La présence industrielle française est assurée par des grands groupes : dans l’automobile, en plus de nombreux équipementiers travaillant pour les entreprises locales, Renault Samsung Motors, détenu à 80 % par Renault, est l’un des 5 principaux constructeurs coréens. Dans la pétrochimie, Total est présent via une JV à 50/50 avec Hanwha. Air Liquide, SNF et Arkema disposent de plusieurs sites de production en Corée.

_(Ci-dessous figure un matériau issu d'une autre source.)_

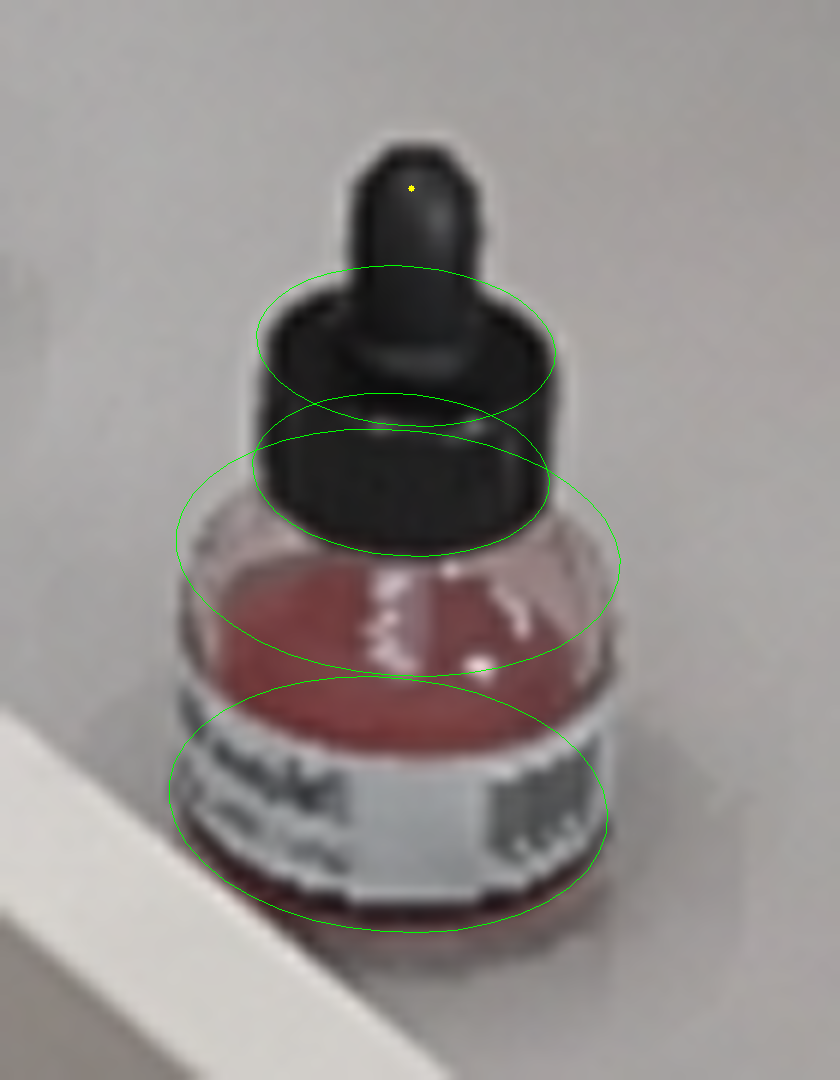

Le secteur financier - CA CIB, BNP Paribas, SG CIB, AXA - compte pour plus de 50 % du stock d’IDE, et est présent sur un panel large d'activités.

 

L’investissement coréen en France en 2019 a été marqué par une ruée sur l’immobilier d’entreprise

Les investissements coréens en France ont augmenté de 505 M EUR en 2019. En raison de cette augmentation, le stock d’investissement s’élevait en 2019 à 1 749 M EUR. Après une année 2018 où les investissements se concentraient dans le secteur des technologies de l’information et de la communication (avec le déploiement de Naver en France et l’ouverture d’un centre de recherche de Samsung Electronics), en 2019, les investissements recouvrent principalement des acquisitions immobilières dans la région parisienne. Le montant total de ces transactions, dont seulement une petite partie apparait dans les IDE (du fait de montages financiers complexes), est de 4,5 Mds EUR en 2019. Un besoin de diversification des avoirs des investisseurs coréens cherchant des marchés sûrs en temps de tensions commerciales entre les Etats-Unis et la Chine et de Brexit, un taux de change intéressant et la possibilité d’obtention de prêts à taux bas expliquent cette explosion des investissements coréens dans l’immobilier français (et dans une moindre mesure européen).

Du point de vue de l’investissement productif, la société SK Global Chemical, filiale du 3ème plus gros chaebol coréen, SK, a racheté en juin 2020 l’activité de polymères d’Arkema en France, représentant 3 usines, 100 emplois et 250 M EUR de CA, pour un prix de cession de 335 M EUR.